Diana too, had little help in raising her children. Diana did, however, have a nanny to help her: “William and Harry had breakfast with their nanny.”(Morton, 328) This alleviated much of the stress of raising two boys and carrying on her royal duties all by herself. Charles would very rarely make time for his children. When Prince William was young and hurt himself very badly at school, it was Diana who stayed by his side the whole time. “Charles left the hospital to go to a performance . . . Meanwhile Prince William . . . was wheeled into surgery for the 75-minute operation.” (Morton, 251) Charles received much media scorn for this incident. However, it was not an isolated event. Charles found it very difficult to make time for his children on an everyday basis. “She thinks he is a bad father, a selfish father, the children have to tie in with what he’s doing. He will never delay, cancel or change anything which he has sorted out for their benefit . . . It was Diana who chose their schools, their clothes and planned their outings. She negotiated her public duties around their timetables.” (Morton, 260)

Neither Diana nor Daisy received much help from their husbands in raising the children. Both had to do it on their own and try to give their children the best that they possibly could, considering the circumstances.

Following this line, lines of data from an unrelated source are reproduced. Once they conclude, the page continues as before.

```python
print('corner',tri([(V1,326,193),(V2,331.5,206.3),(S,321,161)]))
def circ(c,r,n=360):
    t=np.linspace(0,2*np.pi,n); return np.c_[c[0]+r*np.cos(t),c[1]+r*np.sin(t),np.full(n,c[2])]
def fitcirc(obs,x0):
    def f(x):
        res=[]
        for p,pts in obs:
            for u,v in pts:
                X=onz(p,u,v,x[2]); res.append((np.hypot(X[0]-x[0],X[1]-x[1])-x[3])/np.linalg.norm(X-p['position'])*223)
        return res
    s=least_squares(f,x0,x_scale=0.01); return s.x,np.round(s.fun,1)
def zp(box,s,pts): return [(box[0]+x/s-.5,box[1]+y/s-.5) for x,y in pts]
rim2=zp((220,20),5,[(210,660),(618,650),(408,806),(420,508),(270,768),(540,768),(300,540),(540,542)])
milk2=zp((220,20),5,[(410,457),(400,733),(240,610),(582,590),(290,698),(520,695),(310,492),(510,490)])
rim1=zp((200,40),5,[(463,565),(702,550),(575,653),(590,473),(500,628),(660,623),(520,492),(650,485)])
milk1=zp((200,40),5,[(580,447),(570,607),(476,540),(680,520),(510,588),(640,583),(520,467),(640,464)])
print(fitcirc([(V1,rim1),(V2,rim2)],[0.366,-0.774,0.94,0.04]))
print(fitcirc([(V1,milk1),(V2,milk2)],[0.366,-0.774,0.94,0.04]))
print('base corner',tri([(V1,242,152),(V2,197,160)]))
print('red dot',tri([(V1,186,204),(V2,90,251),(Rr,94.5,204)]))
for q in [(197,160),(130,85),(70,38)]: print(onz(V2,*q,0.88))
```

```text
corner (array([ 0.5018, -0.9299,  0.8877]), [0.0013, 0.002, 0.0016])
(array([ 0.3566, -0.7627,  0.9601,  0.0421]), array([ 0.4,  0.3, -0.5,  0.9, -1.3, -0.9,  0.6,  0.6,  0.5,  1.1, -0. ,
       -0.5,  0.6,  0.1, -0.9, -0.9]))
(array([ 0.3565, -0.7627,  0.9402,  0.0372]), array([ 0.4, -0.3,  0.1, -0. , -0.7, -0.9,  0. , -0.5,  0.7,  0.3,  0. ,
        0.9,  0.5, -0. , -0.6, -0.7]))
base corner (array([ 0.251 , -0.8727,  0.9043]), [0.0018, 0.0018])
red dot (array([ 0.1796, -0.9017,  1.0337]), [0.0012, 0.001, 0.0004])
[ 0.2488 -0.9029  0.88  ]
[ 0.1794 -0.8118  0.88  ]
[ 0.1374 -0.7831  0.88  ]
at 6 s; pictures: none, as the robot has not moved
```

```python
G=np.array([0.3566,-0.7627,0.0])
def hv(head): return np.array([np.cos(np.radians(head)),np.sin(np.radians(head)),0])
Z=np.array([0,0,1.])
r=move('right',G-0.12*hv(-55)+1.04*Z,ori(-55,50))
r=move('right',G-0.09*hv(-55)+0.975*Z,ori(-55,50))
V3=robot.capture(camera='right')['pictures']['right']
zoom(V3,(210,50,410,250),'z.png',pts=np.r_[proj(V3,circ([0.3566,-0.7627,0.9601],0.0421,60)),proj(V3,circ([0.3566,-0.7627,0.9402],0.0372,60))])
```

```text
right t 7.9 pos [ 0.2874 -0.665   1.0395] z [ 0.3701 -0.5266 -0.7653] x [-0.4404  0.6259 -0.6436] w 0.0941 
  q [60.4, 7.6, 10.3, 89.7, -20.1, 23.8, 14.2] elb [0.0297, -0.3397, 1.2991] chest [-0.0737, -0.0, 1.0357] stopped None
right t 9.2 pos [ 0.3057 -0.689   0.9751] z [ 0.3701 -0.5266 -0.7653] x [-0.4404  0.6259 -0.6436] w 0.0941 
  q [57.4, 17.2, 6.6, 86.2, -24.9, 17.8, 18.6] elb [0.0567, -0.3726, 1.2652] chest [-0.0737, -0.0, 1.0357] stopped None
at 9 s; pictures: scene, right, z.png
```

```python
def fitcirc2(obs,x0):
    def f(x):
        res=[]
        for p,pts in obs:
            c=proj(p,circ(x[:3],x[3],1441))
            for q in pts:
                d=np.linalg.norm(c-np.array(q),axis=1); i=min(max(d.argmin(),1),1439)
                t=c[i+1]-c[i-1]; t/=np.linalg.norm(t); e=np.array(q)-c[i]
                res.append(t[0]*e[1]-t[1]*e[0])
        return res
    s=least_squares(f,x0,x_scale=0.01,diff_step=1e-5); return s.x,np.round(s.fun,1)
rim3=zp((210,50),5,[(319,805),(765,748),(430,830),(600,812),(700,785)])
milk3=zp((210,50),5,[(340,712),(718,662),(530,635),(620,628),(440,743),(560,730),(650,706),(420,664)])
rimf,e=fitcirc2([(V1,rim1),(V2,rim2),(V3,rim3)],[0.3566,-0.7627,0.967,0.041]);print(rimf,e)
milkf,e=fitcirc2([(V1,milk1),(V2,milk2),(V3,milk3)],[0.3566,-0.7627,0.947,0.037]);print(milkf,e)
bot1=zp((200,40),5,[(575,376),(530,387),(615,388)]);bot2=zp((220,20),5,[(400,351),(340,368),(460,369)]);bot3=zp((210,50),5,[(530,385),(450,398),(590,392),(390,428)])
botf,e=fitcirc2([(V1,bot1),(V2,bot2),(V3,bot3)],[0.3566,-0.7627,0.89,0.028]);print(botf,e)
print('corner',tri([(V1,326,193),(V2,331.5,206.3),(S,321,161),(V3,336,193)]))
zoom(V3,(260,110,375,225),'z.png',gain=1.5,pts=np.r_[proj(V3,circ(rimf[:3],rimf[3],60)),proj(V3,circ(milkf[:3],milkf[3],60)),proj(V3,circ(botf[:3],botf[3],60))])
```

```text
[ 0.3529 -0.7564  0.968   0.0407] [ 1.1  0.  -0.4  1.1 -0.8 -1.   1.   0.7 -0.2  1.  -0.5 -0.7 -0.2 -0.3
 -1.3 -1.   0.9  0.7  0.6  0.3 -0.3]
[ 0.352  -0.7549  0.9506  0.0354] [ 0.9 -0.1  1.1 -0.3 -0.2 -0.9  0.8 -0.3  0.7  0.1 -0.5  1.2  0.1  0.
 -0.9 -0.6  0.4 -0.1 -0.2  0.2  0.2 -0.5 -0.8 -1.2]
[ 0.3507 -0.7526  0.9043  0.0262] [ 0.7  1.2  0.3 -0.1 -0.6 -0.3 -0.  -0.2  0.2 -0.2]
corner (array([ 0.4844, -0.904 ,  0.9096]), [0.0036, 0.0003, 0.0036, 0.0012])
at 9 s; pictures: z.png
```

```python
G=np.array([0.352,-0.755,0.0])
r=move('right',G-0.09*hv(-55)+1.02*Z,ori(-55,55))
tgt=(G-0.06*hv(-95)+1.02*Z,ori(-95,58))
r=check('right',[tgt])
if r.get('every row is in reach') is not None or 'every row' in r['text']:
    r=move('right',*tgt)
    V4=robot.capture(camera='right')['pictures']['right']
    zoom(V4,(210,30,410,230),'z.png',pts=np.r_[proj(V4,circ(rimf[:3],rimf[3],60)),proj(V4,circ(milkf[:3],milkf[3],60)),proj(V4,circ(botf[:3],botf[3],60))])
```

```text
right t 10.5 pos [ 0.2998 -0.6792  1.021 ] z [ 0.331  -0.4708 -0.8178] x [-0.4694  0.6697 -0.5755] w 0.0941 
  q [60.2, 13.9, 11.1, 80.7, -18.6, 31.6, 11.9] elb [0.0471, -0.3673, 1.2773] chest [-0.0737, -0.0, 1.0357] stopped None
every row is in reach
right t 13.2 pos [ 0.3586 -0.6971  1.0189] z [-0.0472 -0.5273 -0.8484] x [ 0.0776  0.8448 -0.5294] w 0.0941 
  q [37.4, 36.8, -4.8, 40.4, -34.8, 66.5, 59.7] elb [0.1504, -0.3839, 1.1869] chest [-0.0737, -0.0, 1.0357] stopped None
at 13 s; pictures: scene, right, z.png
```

Diana had many other things to do as well as raising the children. This made it very difficult for her. Daisy did not really have too many other things to do and had time to raise the children.

Although Diana and Daisy both had a lack of a mother figure in their childhood, they both grew up to be very successful mothers. They both tried to give their children everything that they possibly could, even if it meant sacrificing themselves. Daisy fit perfectly into the role of a mother and Diana certainly tried to juggle the role of mother and princess. Both tried their best and without much help from their husband, gave their children everything they wanted. The children new it and loved their mothers just equally. Neither Daisy not Diana can be criticized for the way that they raised their children, as they did everything they could to ensure that their children had happy and productive childhoods.